Le “lucciole” venivano schedate, sottoposte a controlli sanitari obbligatori e i loro figli avevano una carriera preclusa all’interno di molti rami della pubblica amministrazione. Cittadine, insomma, di serie B. L’Italia, insieme alla Spagna, all’epoca era l’unico stato in Europa dove la prostituzione veniva ancora gestita dallo Stato. Dieci anni e tante polemiche dopo, anche sotto la spinta dell’ONU, la legge Merlin viene finalmente approvata.

Oggi, più di sessant’anni dopo, però, si torna a parlare di case chiuse. Secondo Salvini “Prostituirsi è una sceltaed è quindi necessario regolamentare il settore così come avviene in altri paesi europei, perchè la prostituzione “è un lavoro come un altro che si fa per scelta ed è sanitariamente tutelato e tassato”. Alcune domande, però, sorgono spontanee: prostituirsi è davvero una scelta? Ci sono davvero donne che decidono volontariamente di utilizzare il proprio corpo come merce?

Secondo un’indagine realizzata dal Codacons, gli operatori del sesso in Italia sono circa 90.000, i clienti circa 3 milioni. Della totalità delle prostitute operanti nel nostro paese, il 10% è minorenne, mentre il 55% è costituito da ragazze straniere, provenienti principalmente dai paesi dell’Europa dell’Est e dall’Africa. La maggior parte delle prostitute sono irregolari, arrivate in Italia da paesi poveri o in guerra.

In un contesto come questo, pensare che ci sia davvero una volontà di operare come “sex worker” lascia molti dubbi. La prostituzione è un giro d’affari enorme, che porterebbe milioni nelle casse dello Stato. Anche se lo Stato, nei fatti, dovrebbe entrare in un settore in cui regna lo sfruttamento del corpo e della dignità delle donne, ma, al solito, pecunia non olet.

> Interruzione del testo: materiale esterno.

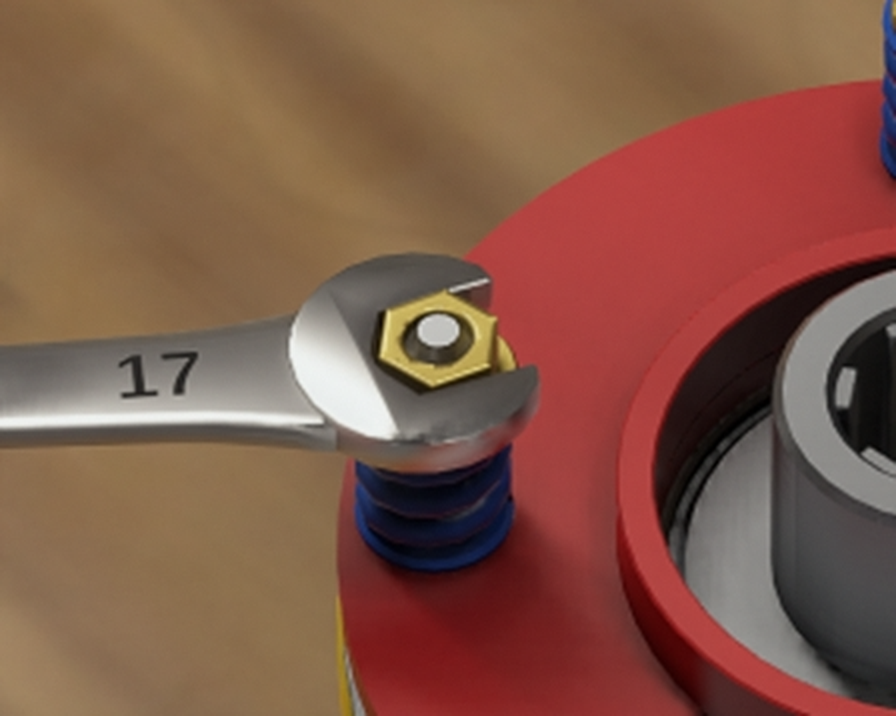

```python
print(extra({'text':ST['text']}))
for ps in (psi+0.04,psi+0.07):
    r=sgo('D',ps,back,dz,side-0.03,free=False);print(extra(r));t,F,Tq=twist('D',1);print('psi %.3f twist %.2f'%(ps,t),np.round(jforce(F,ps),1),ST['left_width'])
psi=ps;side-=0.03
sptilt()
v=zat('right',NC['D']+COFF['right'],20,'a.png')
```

Un altro dei motivi, poi, per cui si chiede di riaprire le case chiuse riguarda il decoro delle strade. Il senatore della Lega Gianfranco Rufa ha presentato un disegno di legge volto alla riapertura delle case di tolleranza, “un gesto di civiltà nei confronti delle prostitute che si trovano per strada, per il decoro e l’immagine delle stesse strade”. Insomma, come se per mettere in ordine una stanza, una persona si limitasse a gettare tutti i vestiti nell’armadio, alla rinfusa, senza prima lavarli e stirarli.

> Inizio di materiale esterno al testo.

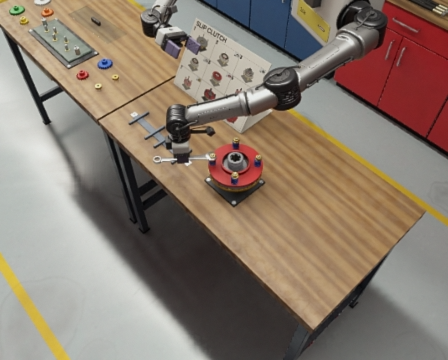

Inoltre, sempre secondo il Codacons, in questi anni stiamo assistendo al boom della prostituzione sul web e a un forte calo di quella per strada. A sostegno della linea di Salvini&co è poi, arrivato anche l’endorsement di un altro grande statista, l’ ex senatore Antonio Razzi: “Anche il Papa sarebbe contento della riapertura delle case chiuse, almeno teniamo le strade pulite ”.

Sulla questione è intervenuto anche il presidente della Repubblica Sergio Mattarella che, come al solito, ha calmato gli animi ed è riuscito a trovare le parole giuste per parlare dei temi più spinosi, con buona pace di chi cerca sempre di alzare i toni per emergere sugli altri. “Lo sfruttamento sessuale delle donne è una pratica criminale purtroppo diffusa. È bene chiamare questa condizione con il nome appropriato: schiavitù. Si tratta dell’infame schiavitù del nostro secolo” ha dichiarato il presidente Sergio Mattarella, in occasione della celebrazione della festa della donna al Quirinale.

Il Capo dello Stato ha, poi, richiamato la legge Merlin che dichiaró illegale lo sfruttamento della prostituzione: “Fu una tappa importante nel cammino di liberazione della donna, è una lezione su cui meditare. Oggi la senatrice Lina Merlin sarebbe in prima linea contro la tratta di questo nostro tempo“. Case chiuse o meno, è palese che ci sia una certa difficoltà nel distruggere logiche patriarcali e di sfruttamento del corpo della donna ancora tristemente radicate nella nostra società.